きみコ:これは全く関係ないです。いつもシングルを作る時は全体のバランスを考えて他がアップテンポな曲ばかりだと、しっとりしたバラードを1曲入れたりするんですよ。今回は「透明な世界」が爽やかな曲で、「フォルトファインダー」がライブで盛り上がりそうな曲だったので、もう1曲はミディアム〜スローな曲を入れるのが良いかなという話はしていたんです。

●当初は全体のバランスを取ろうとしていた。

きみコ:レコーディングの2〜3日前までバラードを入れようと思っていたんですけど、ちょうど今後に向けて「絶対値」のプリプロをしていたら「この曲を入れちゃえば?」という話が出て。9月からのツアーでもこの曲が入ることによってセットリストが良い感じに組めるんじゃないかということで、思い切ってこの曲に決めました。3曲ともアッパーな曲というシングルは、今回が初めてだと思います。

●これは最近作った曲ということ?

きみコ:かなり新しい曲ですね。「透明な世界」と同じくらいかな。

●「絶対値」は空を“そら”と“から”で、降りを“ふり”と“おり”で使い分けるという言葉遊びが入っているんですよね?

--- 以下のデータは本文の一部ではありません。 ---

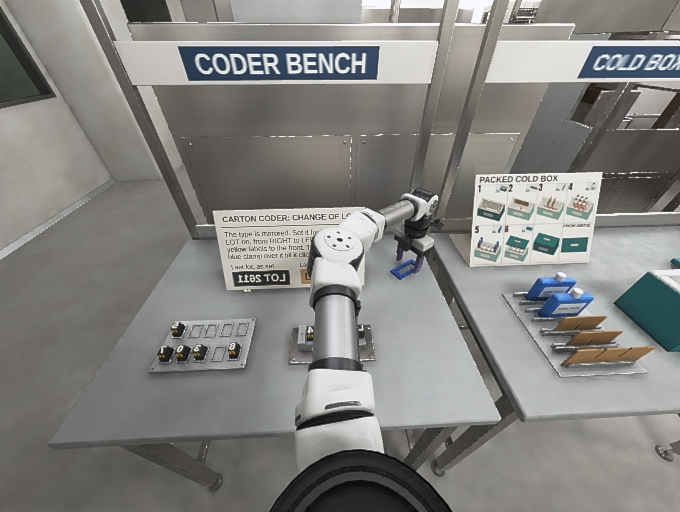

きみコ:この歌詞を書いている中で、そういう部分がややこしいけど面白いなと思って。だから後半は特にそれをふんだんに盛り込んでいます(笑)。歌録りの時はフリガナを振らないと、自分でもどっちかわからなくなっちゃうくらいでしたね。でもあえて歌詞カードにはフリガナを入れずに、どっちの読み方か想像してもらうのも面白いかなと。聴いた時に答え合わせをして、楽しんでもらえたらなと思います。

●先ほどもおっしゃったように、この曲もツアーでは盛り上がりそうです。

きみコ:本当に9月からのワンマンツアーのために入れたような曲ですね。今回は新しい挑戦として全箇所で2デイズを実施したり、来年の1/3にはZepp DiverCity公演も決まっているんですよ。2015年の9月でメジャーデビュー5周年になるので、来年は5周年イヤーということで1年間かけてライブをどんどんやっていこうというのがあって。今年の下半期からは、ライブ展開が今まで以上に大きなものになっていく感じです。

●ライブ予定が盛りだくさんなので、どれも楽しみですね。

きみコ:ツアーは全箇所2デイズということで、「2日とも来て良かったな」と思えるものにしたいと思っていて。そのために色々と作戦を練っているところなので、ぜひ2日間の通し券を買って頂きたいですね。あと、1/3のZepp DiverCityはnano.RIPE史上一番大きなライブハウスになるので、そこでは9月からのツアーで得たものを存分に吐き出したいなと。年内から年明けまで、全部を楽しみにしていてもらえたらなと思います。